Потом, как бывало раньше, встал, снова пошел к стаду, ласковым голосом начал окликать по именам овец, дал своим любимицам травки из торбы, пустил осла пастись к источнику, словом, самым обстоятельным образом исполнил знакомый обряд и лишь после этого вернулся к Павлу. Он был радостно возбужден, а когда они выпили, обернулся к геологу и сказал:

— А теперь я хочу, чтобы ты еще раз рассказал мне про Марию. Но только все с начала и до конца, так, как никогда еще не рассказывал!

Павел засмеялся и с удовольствием начал. Он и в самом деле чувствовал, то ли от настроения, то ли от очарования, которое излучала полная луна, скрывающаяся среди ветвей, что в этот раз он рассказывает как-то особенно хорошо. Белое лицо и зеленые глаза монахини снова вернулись в призрачный мир Джендем-баира к своему Павлу.

Дед Йордо ни разу не прервал этот последний рассказ, застыв в своей любимой позе и выкуривая трубку за трубкой.

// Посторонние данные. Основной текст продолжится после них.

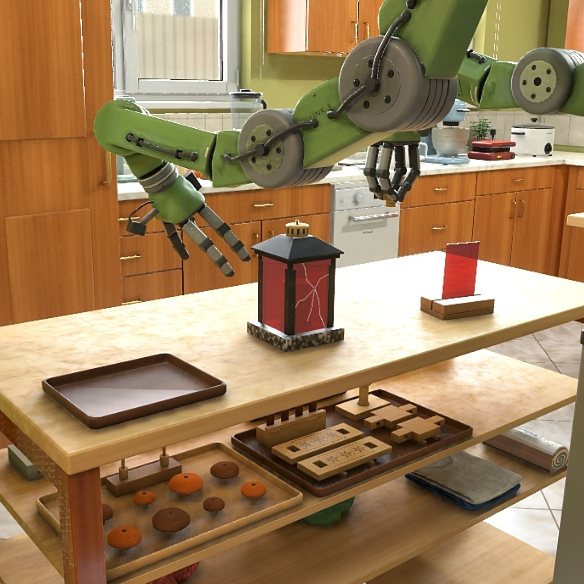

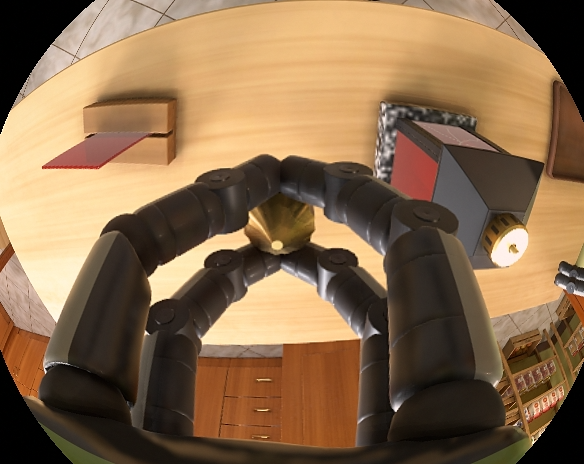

Когда луна выбралась из ветвей и осветила их, Павел увидел, что каждое его слово живо отражается на лице у старика, тот удивленно поднимал брови, покачивал головой и улыбался кому-то близкому. А когда Павел дошел до бегства из монастыря и рассказал, как Мария громко стукнула дверью и протянула к нему обе руки, старый пастух сам вытянул вперед свои руки и лицо его осветилось, словно он и впрямь принял в свои ладони длинные нежные пальцы бывшей монахини.

Наутро молодой геолог встал затемно, когда из кошары еще не доносилось ни звука, наскоро позавтракал и ушел на объект. В тот день ему предстояло проделать большую работу. Нужно было определить геологическую структуру скал. Целый день он бродил по камням, спускался в ущелья, производил измерения и педантичнейшим образом записывал результаты.

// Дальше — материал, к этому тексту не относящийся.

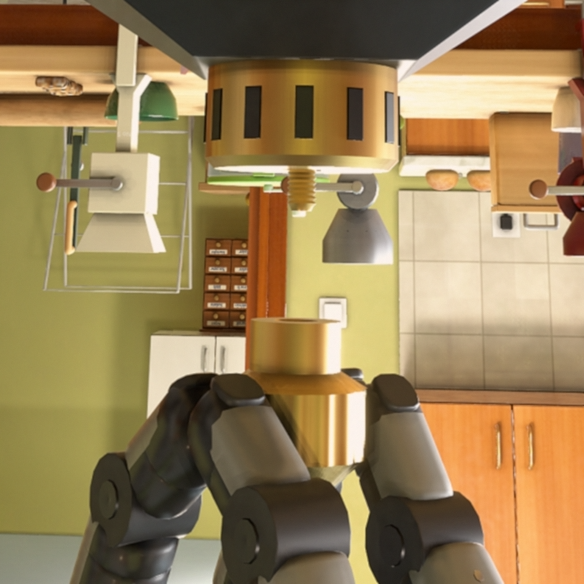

Где-то около полудня он поднялся на холм, с которого был виден дуб и, к своему удивлению, заметил под ним людей. Павел решил, что это с базы прислали ему обещанных рабочих, и поспешил к ним. Но, приблизившись, он увидел, что людей всего двое, а на дубу, на самом его нижнем суку, что-то висит. Охваченный дурным предчувствием, Павел бросился бежать и достиг дуба в тот самый момент, когда пришедшие снимали с него тело деда Йордо. Он повесился на своем поясе.

Эти двое были управляющий и доктор, которые явились, как только Любчо передал им просьбу пастуха. Вынули из петли уже застывшее тело, доктор разостлал пеструю ряднину и сделал вскрытие. Павлу пришлось ему помогать. Оцепенев, глядел он на то, что осталось от деда Йордо.

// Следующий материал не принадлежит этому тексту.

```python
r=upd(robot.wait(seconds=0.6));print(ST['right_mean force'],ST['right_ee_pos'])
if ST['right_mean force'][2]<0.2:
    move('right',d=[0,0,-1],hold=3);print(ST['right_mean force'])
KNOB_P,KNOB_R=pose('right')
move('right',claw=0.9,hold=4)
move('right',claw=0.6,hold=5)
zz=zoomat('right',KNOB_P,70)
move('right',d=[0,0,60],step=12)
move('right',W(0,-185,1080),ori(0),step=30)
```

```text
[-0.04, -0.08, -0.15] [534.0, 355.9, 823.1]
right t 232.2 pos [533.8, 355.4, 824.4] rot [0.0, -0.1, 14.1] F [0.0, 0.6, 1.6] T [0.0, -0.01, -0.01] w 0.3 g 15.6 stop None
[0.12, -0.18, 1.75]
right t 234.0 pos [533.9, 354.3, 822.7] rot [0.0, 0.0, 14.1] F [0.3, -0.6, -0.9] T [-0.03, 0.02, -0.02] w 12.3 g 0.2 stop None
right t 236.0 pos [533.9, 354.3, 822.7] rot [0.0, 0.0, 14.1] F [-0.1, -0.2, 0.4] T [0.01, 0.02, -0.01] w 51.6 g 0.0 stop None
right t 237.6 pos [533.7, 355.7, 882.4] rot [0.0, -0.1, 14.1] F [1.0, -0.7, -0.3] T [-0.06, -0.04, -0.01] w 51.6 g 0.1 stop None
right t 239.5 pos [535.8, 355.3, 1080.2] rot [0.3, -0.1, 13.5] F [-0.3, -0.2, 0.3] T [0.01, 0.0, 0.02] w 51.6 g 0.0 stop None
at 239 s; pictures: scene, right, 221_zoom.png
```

Доктор восхитился здоровьем покойного, крепостью тела, тем, что у старика не было никаких признаков атеросклероза. И сказал:

— Он мог бы прожить еще восемьдесят два года!

Потом они взяли тело и уехали. Вскоре пришел мальчик и куда-то угнал стадо. Павел долго прислушивался к блеянию овец и знакомым звукам бубенцов, пока все не стихло в сумеречной дали.